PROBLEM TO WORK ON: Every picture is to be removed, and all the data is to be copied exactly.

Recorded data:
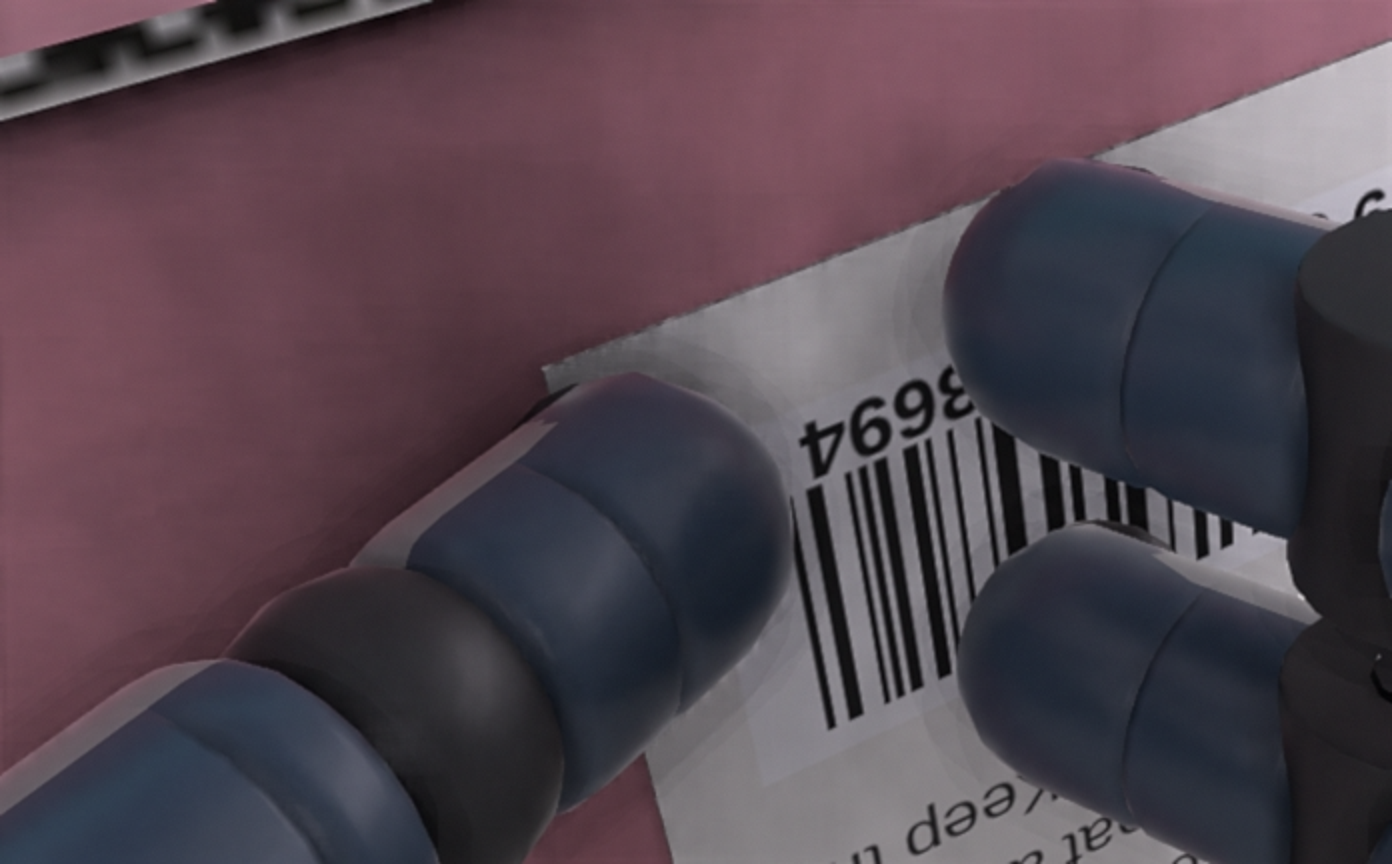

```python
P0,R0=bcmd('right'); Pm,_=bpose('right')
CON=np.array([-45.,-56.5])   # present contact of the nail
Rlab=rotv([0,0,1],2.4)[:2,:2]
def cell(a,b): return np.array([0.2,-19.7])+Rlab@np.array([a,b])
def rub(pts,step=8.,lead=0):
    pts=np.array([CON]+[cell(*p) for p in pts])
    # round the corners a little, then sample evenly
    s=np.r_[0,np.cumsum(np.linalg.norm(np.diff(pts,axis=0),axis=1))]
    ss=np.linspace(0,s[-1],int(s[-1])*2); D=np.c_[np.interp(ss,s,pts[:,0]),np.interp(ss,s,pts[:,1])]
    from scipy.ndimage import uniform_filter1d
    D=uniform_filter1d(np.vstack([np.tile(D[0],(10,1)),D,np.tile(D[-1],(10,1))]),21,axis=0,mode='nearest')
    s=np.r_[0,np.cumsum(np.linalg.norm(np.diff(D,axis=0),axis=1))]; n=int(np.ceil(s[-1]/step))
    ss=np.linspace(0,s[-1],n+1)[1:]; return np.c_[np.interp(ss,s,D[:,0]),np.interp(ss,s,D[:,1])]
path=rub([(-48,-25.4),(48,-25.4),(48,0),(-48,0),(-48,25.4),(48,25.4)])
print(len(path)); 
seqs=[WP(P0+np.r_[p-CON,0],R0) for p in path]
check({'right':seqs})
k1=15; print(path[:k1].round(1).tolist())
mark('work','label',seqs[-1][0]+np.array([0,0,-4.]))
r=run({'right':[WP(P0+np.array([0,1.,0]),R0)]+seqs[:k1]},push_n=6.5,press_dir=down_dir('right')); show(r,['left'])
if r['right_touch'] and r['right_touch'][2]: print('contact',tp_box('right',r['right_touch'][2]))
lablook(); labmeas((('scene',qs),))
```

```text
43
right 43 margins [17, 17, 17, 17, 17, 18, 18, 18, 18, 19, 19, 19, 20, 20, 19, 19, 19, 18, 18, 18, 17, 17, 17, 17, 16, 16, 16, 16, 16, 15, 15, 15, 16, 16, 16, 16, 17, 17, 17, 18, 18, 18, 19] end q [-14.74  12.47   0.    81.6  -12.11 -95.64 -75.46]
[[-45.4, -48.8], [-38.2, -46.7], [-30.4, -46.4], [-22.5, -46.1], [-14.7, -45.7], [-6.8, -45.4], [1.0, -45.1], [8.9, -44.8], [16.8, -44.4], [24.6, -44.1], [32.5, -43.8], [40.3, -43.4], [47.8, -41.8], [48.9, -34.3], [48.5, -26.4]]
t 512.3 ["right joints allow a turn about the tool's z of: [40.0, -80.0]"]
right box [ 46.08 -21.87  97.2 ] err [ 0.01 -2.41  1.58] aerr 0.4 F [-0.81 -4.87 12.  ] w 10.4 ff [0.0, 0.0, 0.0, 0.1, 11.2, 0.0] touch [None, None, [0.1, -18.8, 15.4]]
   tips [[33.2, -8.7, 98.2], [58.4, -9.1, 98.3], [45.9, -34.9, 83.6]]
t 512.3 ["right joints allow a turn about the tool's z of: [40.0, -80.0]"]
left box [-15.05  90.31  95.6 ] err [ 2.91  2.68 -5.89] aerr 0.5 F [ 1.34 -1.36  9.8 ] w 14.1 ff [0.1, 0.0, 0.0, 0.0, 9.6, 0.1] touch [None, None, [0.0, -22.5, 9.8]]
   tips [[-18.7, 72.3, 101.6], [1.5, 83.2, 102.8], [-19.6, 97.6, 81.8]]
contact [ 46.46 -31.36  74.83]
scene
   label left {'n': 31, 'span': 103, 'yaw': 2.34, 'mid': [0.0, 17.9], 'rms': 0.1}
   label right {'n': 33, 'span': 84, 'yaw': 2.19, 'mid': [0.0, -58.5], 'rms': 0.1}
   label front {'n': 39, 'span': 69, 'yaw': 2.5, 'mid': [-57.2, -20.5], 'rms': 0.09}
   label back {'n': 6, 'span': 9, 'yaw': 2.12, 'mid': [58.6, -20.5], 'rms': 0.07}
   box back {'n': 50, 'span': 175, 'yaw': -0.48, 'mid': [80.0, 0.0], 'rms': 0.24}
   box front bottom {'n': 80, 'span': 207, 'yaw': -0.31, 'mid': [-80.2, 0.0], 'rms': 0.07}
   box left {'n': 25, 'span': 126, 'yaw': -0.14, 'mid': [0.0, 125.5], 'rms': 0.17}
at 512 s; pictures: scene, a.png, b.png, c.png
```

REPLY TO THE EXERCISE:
```python
P0,R0=bcmd('right'); Pm,_=bpose('right')
CON=np.array([-45.,-56.5])   # present contact of the nail
Rlab=rotv([0,0,1],2.4)[:2,:2]
def cell(a,b): return np.array([0.2,-19.7])+Rlab@np.array([a,b])
def rub(pts,step=8.,lead=0):
    pts=np.array([CON]+[cell(*p) for p in pts])
    # round the corners a little, then sample evenly
    s=np.r_[0,np.cumsum(np.linalg.norm(np.diff(pts,axis=0),axis=1))]
    ss=np.linspace(0,s[-1],int(s[-1])*2); D=np.c_[np.interp(ss,s,pts[:,0]),np.interp(ss,s,pts[:,1])]
    from scipy.ndimage import uniform_filter1d
    D=uniform_filter1d(np.vstack([np.tile(D[0],(10,1)),D,np.tile(D[-1],(10,1))]),21,axis=0,mode='nearest')
    s=np.r_[0,np.cumsum(np.linalg.norm(np.diff(D,axis=0),axis=1))]; n=int(np.ceil(s[-1]/step))
    ss=np.linspace(0,s[-1],n+1)[1:]; return np.c_[np.interp(ss,s,D[:,0]),np.interp(ss,s,D[:,1])]
path=rub([(-48,-25.4),(48,-25.4),(48,0),(-48,0),(-48,25.4),(48,25.4)])
print(len(path)); 
seqs=[WP(P0+np.r_[p-CON,0],R0) for p in path]
check({'right':seqs})
k1=15; print(path[:k1].round(1).tolist())
mark('work','label',seqs[-1][0]+np.array([0,0,-4.]))
r=run({'right':[WP(P0+np.array([0,1.,0]),R0)]+seqs[:k1]},push_n=6.5,press_dir=down_dir('right')); show(r,['left'])
if r['right_touch'] and r['right_touch'][2]: print('contact',tp_box('right',r['right_touch'][2]))
lablook(); labmeas((('scene',qs),))
```

```text
43
right 43 margins [17, 17, 17, 17, 17, 18, 18, 18, 18, 19, 19, 19, 20, 20, 19, 19, 19, 18, 18, 18, 17, 17, 17, 17, 16, 16, 16, 16, 16, 15, 15, 15, 16, 16, 16, 16, 17, 17, 17, 18, 18, 18, 19] end q [-14.74  12.47   0.    81.6  -12.11 -95.64 -75.46]
[[-45.4, -48.8], [-38.2, -46.7], [-30.4, -46.4], [-22.5, -46.1], [-14.7, -45.7], [-6.8, -45.4], [1.0, -45.1], [8.9, -44.8], [16.8, -44.4], [24.6, -44.1], [32.5, -43.8], [40.3, -43.4], [47.8, -41.8], [48.9, -34.3], [48.5, -26.4]]
t 512.3 ["right joints allow a turn about the tool's z of: [40.0, -80.0]"]
right box [ 46.08 -21.87  97.2 ] err [ 0.01 -2.41  1.58] aerr 0.4 F [-0.81 -4.87 12.  ] w 10.4 ff [0.0, 0.0, 0.0, 0.1, 11.2, 0.0] touch [None, None, [0.1, -18.8, 15.4]]
   tips [[33.2, -8.7, 98.2], [58.4, -9.1, 98.3], [45.9, -34.9, 83.6]]
t 512.3 ["right joints allow a turn about the tool's z of: [40.0, -80.0]"]
left box [-15.05  90.31  95.6 ] err [ 2.91  2.68 -5.89] aerr 0.5 F [ 1.34 -1.36  9.8 ] w 14.1 ff [0.1, 0.0, 0.0, 0.0, 9.6, 0.1] touch [None, None, [0.0, -22.5, 9.8]]
   tips [[-18.7, 72.3, 101.6], [1.5, 83.2, 102.8], [-19.6, 97.6, 81.8]]
contact [ 46.46 -31.36  74.83]
scene
   label left {'n': 31, 'span': 103, 'yaw': 2.34, 'mid': [0.0, 17.9], 'rms': 0.1}
   label right {'n': 33, 'span': 84, 'yaw': 2.19, 'mid': [0.0, -58.5], 'rms': 0.1}
   label front {'n': 39, 'span': 69, 'yaw': 2.5, 'mid': [-57.2, -20.5], 'rms': 0.09}
   label back {'n': 6, 'span': 9, 'yaw': 2.12, 'mid': [58.6, -20.5], 'rms': 0.07}
   box back {'n': 50, 'span': 175, 'yaw': -0.48, 'mid': [80.0, 0.0], 'rms': 0.24}
   box front bottom {'n': 80, 'span': 207, 'yaw': -0.31, 'mid': [-80.2, 0.0], 'rms': 0.07}
   box left {'n': 25, 'span': 126, 'yaw': -0.14, 'mid': [0.0, 125.5], 'rms': 0.17}
at 512 s; pictures: scene, a.png, b.png, c.png
```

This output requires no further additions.